Présupposé 1. Ce postulat sous-entend que nous n’avons aucun moyen d’action acceptable hors de la constitution.
Déduction 1. Mais alors comment changer la constitution elle-même si elle ne prévoit pas la possibilité pour elle d’évoluer, ou d’être remplacée ? Nous n’avons d’autre recours qu’agir de l’extérieur. Une constitution est nécessairement incomplète. Pour évoluer, elle a toujours recours à ce qui n’est pas encore contenu en elle. La constitution ne peut donc être le seul levier de transformation sociale. Et si elle accepte ce qui lui est extérieur, elle devient processus. Elle n’est plus figée mais provisoire, instable, révisable. Elle n’est plus ce qu’on appelle une constitution.

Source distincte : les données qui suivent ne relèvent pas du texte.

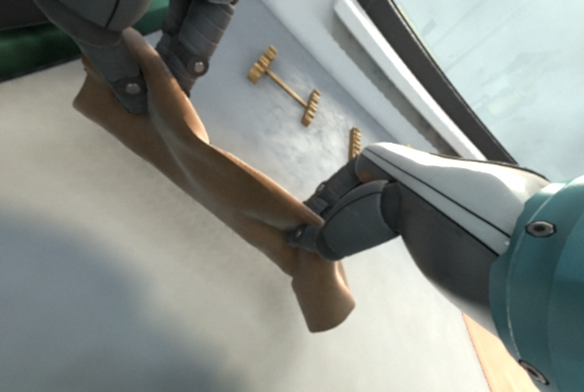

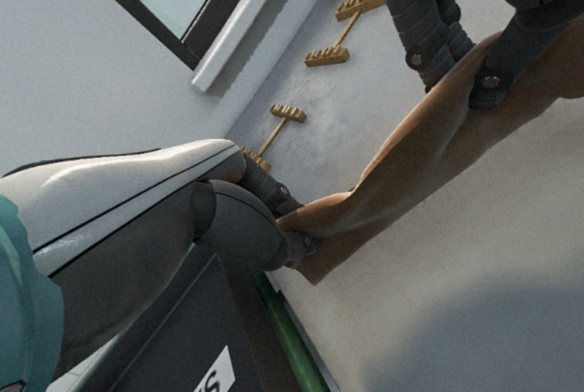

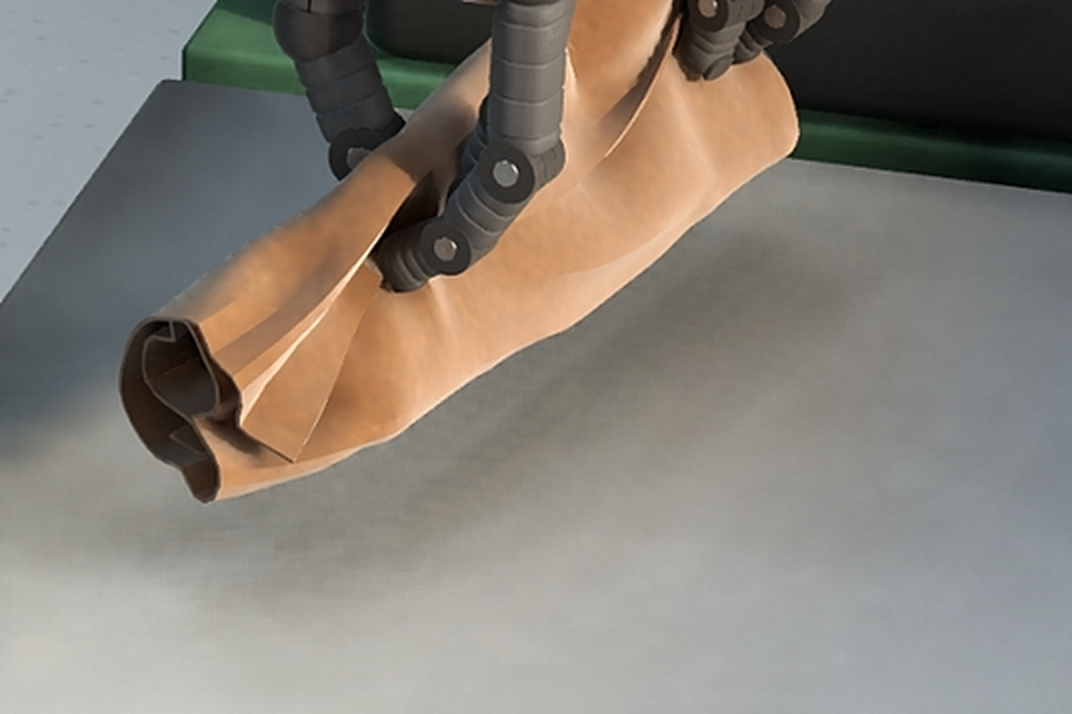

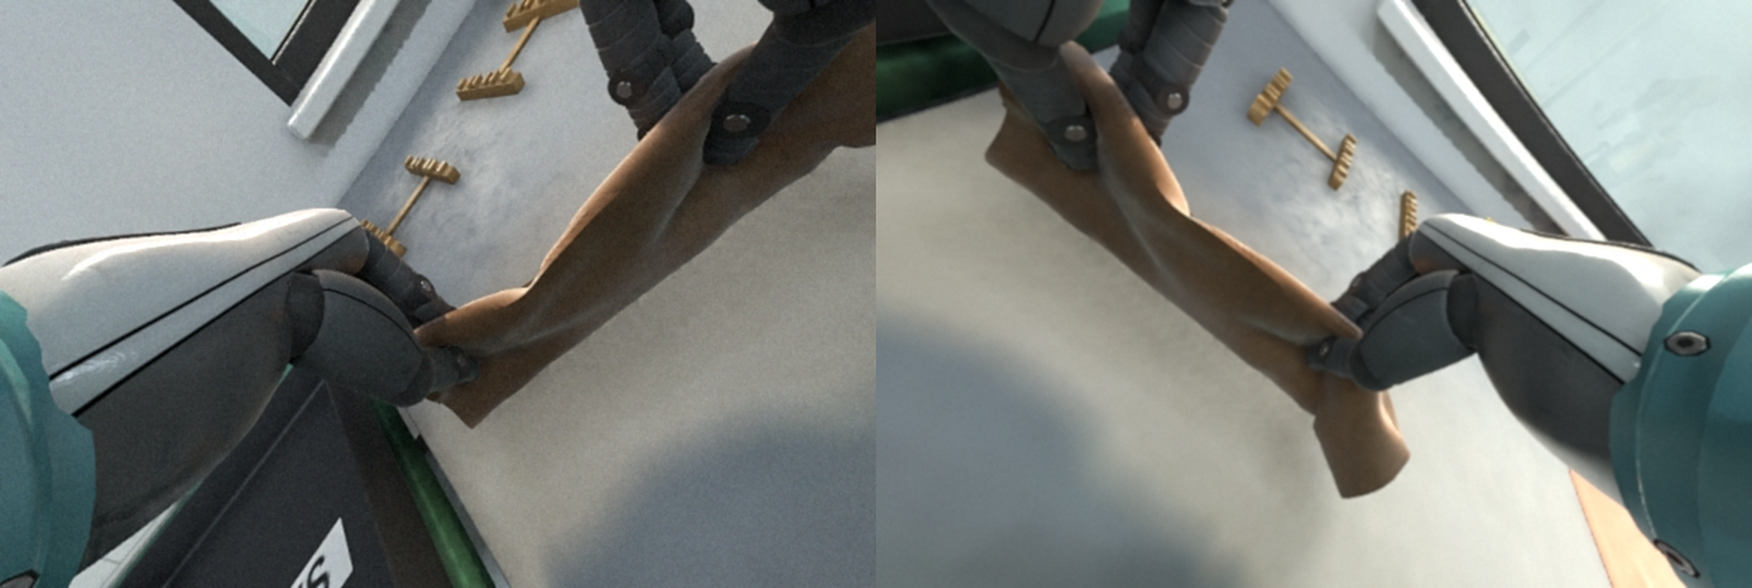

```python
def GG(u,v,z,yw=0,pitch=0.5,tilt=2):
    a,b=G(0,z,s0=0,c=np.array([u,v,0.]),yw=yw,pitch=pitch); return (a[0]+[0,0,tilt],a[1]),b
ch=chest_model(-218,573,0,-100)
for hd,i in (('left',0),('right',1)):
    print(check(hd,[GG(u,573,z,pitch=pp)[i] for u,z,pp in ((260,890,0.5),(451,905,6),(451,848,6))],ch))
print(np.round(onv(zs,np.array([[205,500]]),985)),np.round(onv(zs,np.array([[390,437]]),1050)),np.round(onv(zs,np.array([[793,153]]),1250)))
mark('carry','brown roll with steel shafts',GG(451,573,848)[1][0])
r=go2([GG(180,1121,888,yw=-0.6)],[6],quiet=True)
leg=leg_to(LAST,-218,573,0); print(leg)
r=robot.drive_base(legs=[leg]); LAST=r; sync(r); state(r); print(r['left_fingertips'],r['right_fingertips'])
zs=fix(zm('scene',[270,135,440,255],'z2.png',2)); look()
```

Présupposé 2. La nouvelle constitution empêchera la gangrène qui ravage l’ancienne.
Déduction 2. Par quel miracle une nouvelle classe de privilégiés n’apparaîtrait pas ? Je crois que des hommes et des femmes finissent toujours par trouver la solution à l’équation de la constitution. Ils en deviennent les apparatchiks. Ils dénichent une faille à cause de l’incomplétude congénitale de la constitution. Ils s’installent à sa frontière. Il me paraît inutile de rêver de la constitution idéale. Toute constitution engendre des déséquilibres.
Conclusion. Je ne dis pas qu’il ne faut pas réviser la constitution, mais il faut être conscient que cette révision en réglant certains problèmes en provoquera d’autres.
C’est un vieux problème en logique résolu par Gödel. On ne peut pas définir une axiomatique sans que, en elle-même, jaillisse des problèmes indécidables. Cette indécidabilité, ce flou juridique, est le terreau sur lequel se construisent les inégalités.
Le combat constitutionnel est important, mais il ne peut être ni le seul, ni celui qui doit être privilégié (pas plus qu’un autre). La rénovation passe nécessairement par le dialogue entre les causes. Seuls, les chevaliers de chacune d’elle n’aboutiront à rien.